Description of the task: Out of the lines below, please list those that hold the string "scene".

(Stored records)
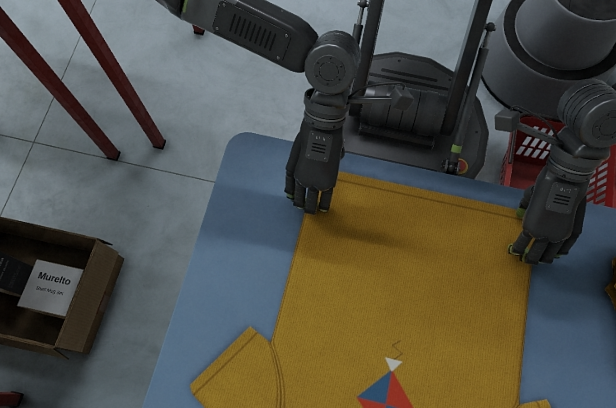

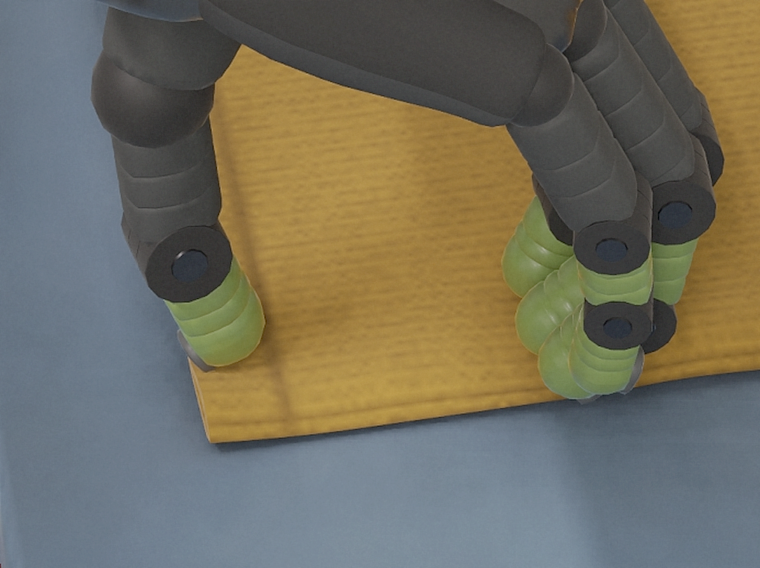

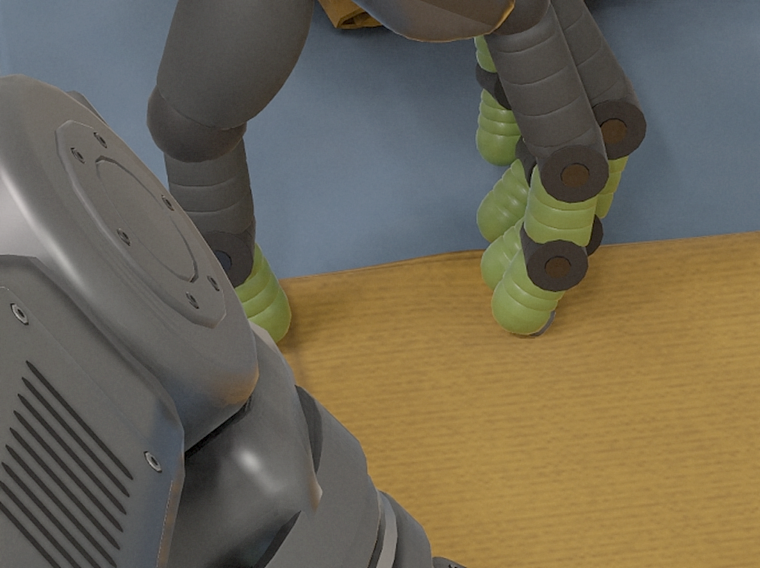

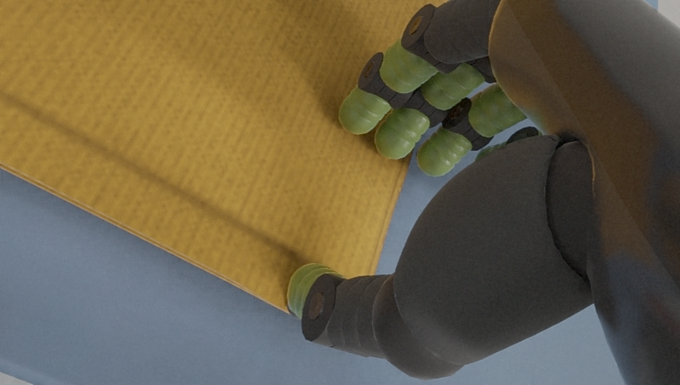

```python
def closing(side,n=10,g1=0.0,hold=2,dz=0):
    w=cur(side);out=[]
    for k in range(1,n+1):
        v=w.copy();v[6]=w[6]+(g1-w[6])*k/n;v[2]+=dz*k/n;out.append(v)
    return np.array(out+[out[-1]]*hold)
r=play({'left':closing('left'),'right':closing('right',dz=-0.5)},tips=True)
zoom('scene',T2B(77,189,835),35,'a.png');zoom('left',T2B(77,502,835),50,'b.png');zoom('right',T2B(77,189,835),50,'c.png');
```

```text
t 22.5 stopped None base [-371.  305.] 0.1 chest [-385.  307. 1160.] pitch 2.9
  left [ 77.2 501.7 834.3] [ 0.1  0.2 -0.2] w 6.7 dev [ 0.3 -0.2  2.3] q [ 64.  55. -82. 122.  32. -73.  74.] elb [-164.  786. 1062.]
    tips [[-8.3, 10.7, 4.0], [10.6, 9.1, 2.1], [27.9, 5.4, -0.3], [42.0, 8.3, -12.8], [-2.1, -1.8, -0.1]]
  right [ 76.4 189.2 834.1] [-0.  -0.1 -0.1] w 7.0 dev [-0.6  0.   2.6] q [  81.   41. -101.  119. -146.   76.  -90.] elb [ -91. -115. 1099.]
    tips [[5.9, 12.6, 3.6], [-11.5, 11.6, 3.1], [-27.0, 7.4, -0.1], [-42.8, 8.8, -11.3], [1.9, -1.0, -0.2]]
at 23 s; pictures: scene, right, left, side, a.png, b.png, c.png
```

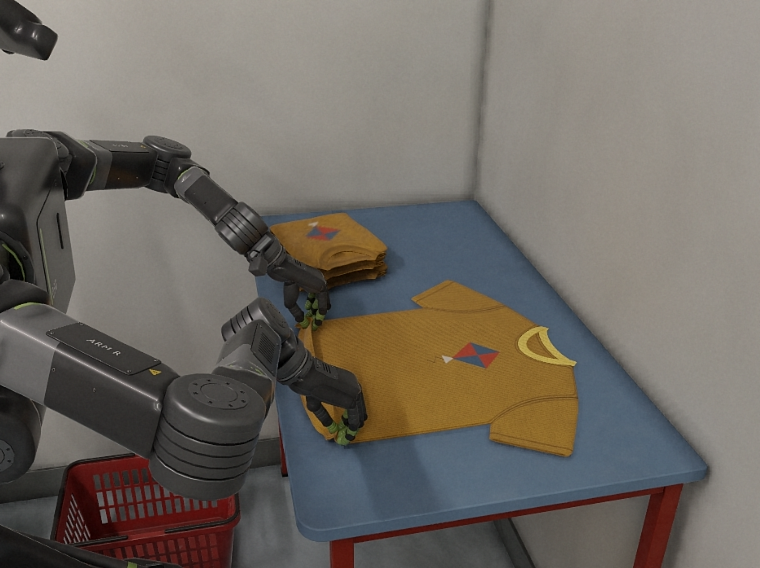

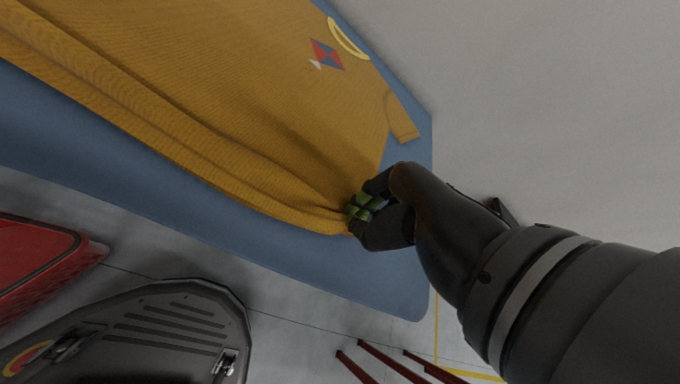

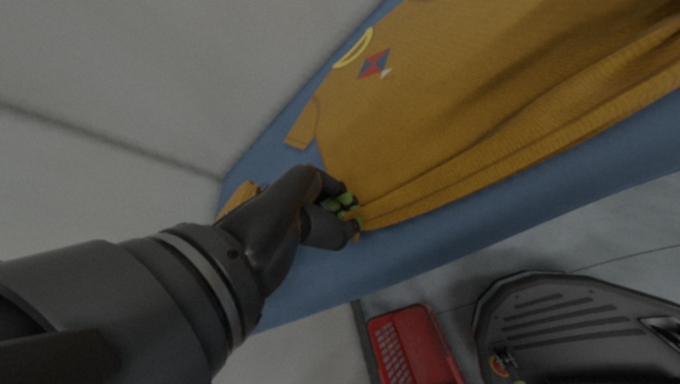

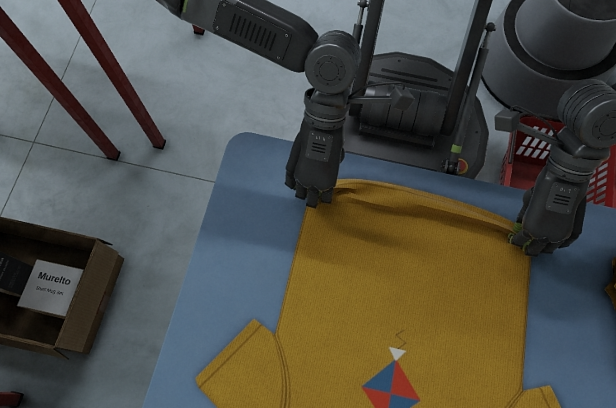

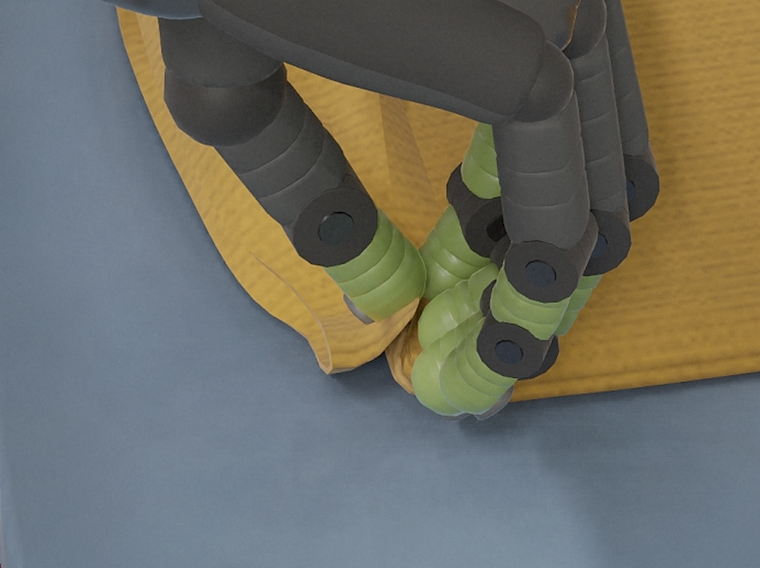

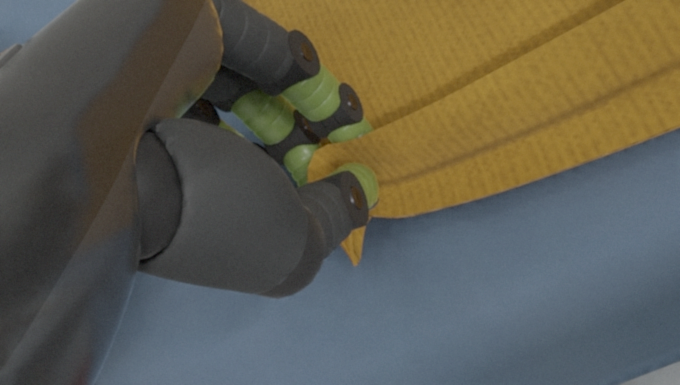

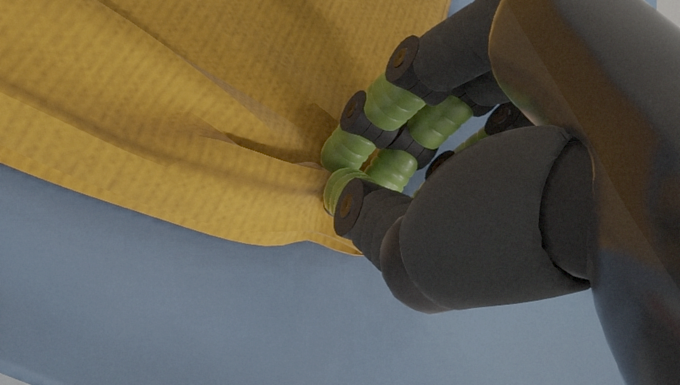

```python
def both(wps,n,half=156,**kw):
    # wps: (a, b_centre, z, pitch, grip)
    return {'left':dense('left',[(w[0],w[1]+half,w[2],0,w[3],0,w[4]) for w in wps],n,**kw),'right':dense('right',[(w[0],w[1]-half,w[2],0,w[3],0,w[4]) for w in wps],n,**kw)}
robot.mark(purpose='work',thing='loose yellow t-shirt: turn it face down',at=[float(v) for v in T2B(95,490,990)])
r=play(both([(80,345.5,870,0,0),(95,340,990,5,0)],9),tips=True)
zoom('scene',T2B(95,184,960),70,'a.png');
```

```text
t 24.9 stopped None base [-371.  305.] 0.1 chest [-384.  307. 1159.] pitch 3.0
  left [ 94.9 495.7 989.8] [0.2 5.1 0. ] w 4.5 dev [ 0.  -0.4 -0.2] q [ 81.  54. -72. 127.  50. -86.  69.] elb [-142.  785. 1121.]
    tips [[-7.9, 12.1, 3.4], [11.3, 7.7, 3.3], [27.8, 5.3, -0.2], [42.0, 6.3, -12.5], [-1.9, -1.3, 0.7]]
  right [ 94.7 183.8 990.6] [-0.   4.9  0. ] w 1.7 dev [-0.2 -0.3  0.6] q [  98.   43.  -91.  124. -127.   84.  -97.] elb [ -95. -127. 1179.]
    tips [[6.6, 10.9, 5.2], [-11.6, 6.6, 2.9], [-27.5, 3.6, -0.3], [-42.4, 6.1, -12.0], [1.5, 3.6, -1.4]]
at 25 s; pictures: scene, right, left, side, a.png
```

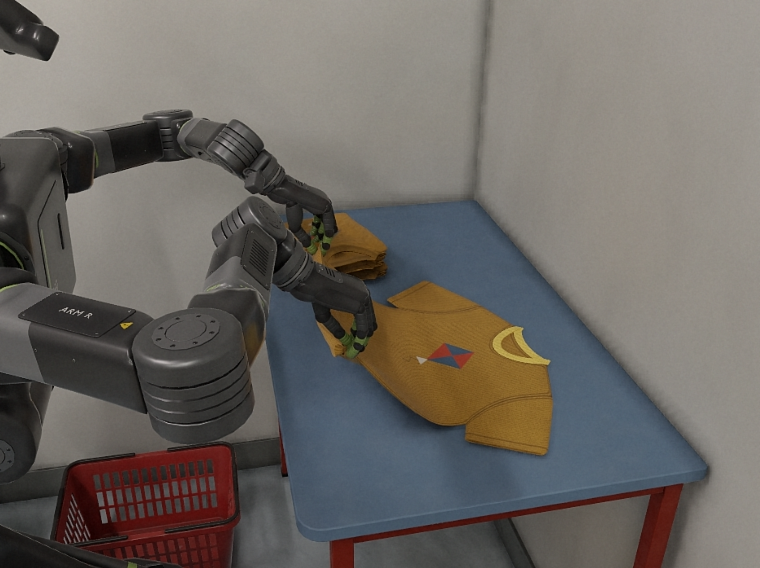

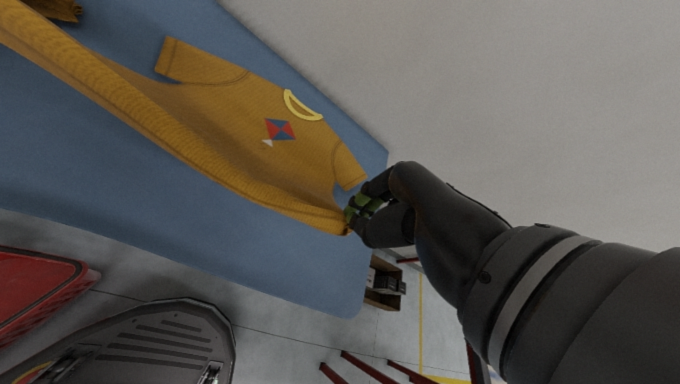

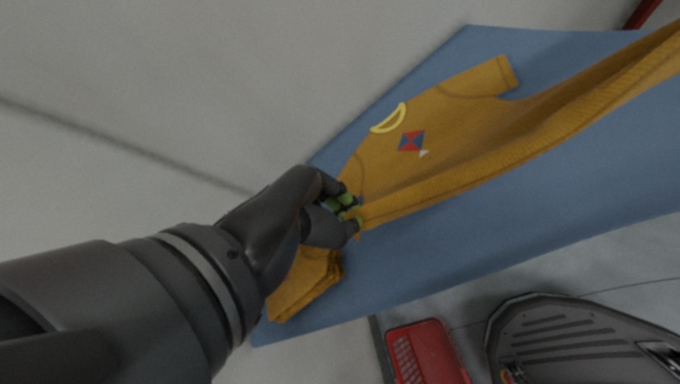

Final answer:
zoom('scene',T2B(77,189,835),35,'a.png');zoom('left',T2B(77,502,835),50,'b.png');zoom('right',T2B(77,189,835),50,'c.png');
at 23 s; pictures: scene, right, left, side, a.png, b.png, c.png
zoom('scene',T2B(95,184,960),70,'a.png');
at 25 s; pictures: scene, right, left, side, a.png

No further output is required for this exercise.